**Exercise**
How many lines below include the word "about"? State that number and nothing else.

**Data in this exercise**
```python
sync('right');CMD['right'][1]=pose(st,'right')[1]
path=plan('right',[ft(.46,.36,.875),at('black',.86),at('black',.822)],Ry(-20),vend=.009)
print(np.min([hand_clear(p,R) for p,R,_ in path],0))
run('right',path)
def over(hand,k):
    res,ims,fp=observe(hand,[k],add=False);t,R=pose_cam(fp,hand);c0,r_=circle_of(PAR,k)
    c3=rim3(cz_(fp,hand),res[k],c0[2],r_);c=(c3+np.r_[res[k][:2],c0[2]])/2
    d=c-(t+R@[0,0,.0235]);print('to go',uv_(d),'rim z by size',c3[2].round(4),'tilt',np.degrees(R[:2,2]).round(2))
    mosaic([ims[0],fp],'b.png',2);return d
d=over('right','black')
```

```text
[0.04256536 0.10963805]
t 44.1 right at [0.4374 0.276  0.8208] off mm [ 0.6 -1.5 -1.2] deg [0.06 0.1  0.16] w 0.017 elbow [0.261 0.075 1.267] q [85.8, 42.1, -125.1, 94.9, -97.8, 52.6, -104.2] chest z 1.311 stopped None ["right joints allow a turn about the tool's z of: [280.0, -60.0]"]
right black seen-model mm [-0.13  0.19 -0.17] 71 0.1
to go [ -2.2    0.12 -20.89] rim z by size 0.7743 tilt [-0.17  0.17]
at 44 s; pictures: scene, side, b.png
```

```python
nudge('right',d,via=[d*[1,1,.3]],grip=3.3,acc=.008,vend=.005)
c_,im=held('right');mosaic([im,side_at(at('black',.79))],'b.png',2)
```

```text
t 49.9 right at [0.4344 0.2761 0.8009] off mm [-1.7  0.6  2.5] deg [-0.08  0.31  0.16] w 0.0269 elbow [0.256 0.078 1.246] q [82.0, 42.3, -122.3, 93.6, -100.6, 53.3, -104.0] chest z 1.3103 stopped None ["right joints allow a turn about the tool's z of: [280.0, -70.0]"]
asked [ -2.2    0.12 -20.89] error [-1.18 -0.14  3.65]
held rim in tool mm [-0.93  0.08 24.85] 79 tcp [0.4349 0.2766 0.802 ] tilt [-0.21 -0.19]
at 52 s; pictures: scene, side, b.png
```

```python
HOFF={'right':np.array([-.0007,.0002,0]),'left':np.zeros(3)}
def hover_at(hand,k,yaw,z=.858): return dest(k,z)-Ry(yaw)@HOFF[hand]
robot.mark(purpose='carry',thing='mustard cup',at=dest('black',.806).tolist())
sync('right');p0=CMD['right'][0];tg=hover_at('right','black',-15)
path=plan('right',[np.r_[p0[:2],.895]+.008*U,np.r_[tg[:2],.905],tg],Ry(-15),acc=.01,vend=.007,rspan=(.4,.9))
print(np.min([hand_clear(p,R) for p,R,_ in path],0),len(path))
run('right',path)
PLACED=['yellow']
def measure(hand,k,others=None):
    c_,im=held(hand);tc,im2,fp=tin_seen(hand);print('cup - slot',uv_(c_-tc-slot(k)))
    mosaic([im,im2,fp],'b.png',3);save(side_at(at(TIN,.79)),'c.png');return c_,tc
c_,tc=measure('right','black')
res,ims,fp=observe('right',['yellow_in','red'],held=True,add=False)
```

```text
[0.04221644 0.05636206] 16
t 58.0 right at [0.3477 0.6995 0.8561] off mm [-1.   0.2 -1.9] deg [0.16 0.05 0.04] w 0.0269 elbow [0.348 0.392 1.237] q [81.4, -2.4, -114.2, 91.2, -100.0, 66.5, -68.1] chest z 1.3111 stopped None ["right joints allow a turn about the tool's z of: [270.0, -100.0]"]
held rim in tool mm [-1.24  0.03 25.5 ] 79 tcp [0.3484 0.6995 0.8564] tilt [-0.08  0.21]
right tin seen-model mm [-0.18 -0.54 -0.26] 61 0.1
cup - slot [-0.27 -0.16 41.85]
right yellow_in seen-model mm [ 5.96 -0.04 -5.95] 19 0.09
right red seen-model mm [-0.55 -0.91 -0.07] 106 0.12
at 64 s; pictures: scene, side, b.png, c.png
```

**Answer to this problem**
3